= Jens Kuhle =

German neurologist and multiple sclerosis researcher

Jens Kuhle is a Swiss/German neurologist, clinical researcher, and professor specialising in multiple sclerosis (MS) and neuroimmunology. He is Head of the Multiple Sclerosis Centre and Vice Head of the Department of Neurology at the University Hospital Basel (USB) and a research group leader in Clinical Neuroimmunology at the University of Basel.

== Education ==
Kuhle studied medicine at the Eberhard-Karls University in Tübingen, where he obtained his medical degree (MD). He completed specialist training in neurology and neuroimmunology at the University Hospital Basel. He subsequently undertook doctoral research (PhD) in neuroimmunology at Queen Mary University of London.

== Career ==
After completing his PhD, Kuhle returned to Basel, where he became a research group leader in clinical neuroimmunology within the Departments of Clinical Research and Biomedicine. He later served as Deputy Head of the Outpatient Clinic and the Multiple Sclerosis Centre at the University Hospital Basel. He was subsequently appointed Head of the Multiple Sclerosis Centre and, in 2021, assumed leadership of the Neuroimmunology Unit. His clinical role includes senior consultant responsibilities at the Department of Neurology of the University Hospital Basel.

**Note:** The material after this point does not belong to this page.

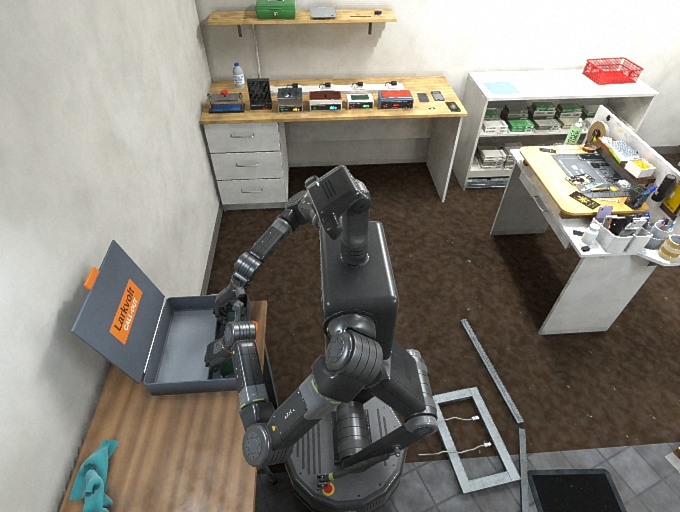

He was appointed Clinical Professor of Neuroimmunology at the University of Basel as part of a newly established professorship, jointly held with Tobias Derfuss.

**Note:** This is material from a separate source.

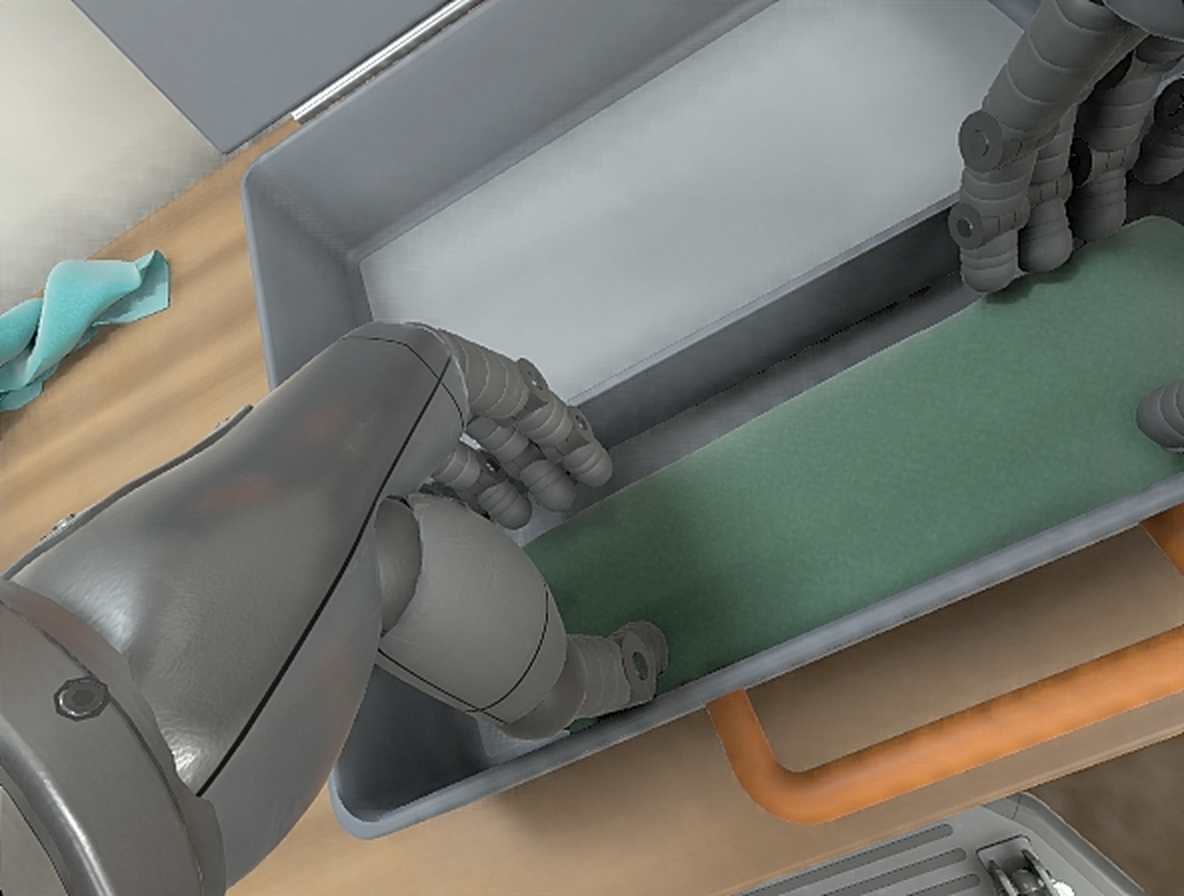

Kuhle initiated and leads the Swiss Multiple Sclerosis Cohort (SMSC), a nationwide, prospective, multicentre research network designed to collect longitudinal clinical, imaging, and biospecimen data from people with MS. The cohort supports research on disease mechanisms, biomarkers, and treatment outcomes.

== Research ==
Kuhle’s research focuses on the identification and validation of biomarkers for disease activity, progression, and treatment response in multiple sclerosis. His group contributed to the clinical establishment of serum neurofilament light chain (NfL) as a biomarker of neuroaxonal injury in MS measurable in blood. In addition, his group investigated glial fibrillary acidic protein (GFAP) as a marker of astrocytic pathology associated with disease progression. More recently, his research has expanded to the systematic investigation of biomarker panels in highly characterised clinical cohorts, integrating longitudinal clinical data, imaging, and biospecimens to improve biological stratification and risk assessment in multiple sclerosis.

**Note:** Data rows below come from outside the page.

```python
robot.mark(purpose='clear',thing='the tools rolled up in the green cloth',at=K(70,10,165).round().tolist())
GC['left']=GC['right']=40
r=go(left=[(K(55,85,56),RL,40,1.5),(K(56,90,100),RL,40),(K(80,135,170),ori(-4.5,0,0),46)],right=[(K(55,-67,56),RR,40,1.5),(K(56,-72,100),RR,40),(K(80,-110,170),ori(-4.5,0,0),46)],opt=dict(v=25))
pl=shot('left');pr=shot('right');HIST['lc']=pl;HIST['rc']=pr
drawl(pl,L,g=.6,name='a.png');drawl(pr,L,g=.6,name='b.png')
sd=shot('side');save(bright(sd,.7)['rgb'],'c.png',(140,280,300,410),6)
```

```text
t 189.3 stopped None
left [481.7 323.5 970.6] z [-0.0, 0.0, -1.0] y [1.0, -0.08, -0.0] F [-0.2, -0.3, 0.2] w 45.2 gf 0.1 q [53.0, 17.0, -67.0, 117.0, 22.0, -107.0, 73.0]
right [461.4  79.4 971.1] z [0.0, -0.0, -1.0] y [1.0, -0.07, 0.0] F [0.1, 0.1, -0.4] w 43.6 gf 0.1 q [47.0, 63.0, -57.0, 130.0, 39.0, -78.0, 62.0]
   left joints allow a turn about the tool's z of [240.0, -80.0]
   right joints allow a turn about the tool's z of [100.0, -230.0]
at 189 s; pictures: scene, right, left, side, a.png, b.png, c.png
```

== Selected publications ==
- Serum neurofilament light chain for individual prognostication of disease activity in people with multiple sclerosis: a retrospective modelling and validation study (The Lancet Neurology).
- Serum glial fibrillary acidic protein compared with neurofilament light chain as a biomarker for disease progression in multiple sclerosis (JAMA Neurology).
- Intrathecal immunoglobulin M synthesis is an independent biomarker for higher disease activity and severity in multiple sclerosis (Annals of Neurology).
- Swiss Multiple Sclerosis Cohort (SMSC): prospective cohort study of clinical and imaging biomarkers (clinical cohort publications).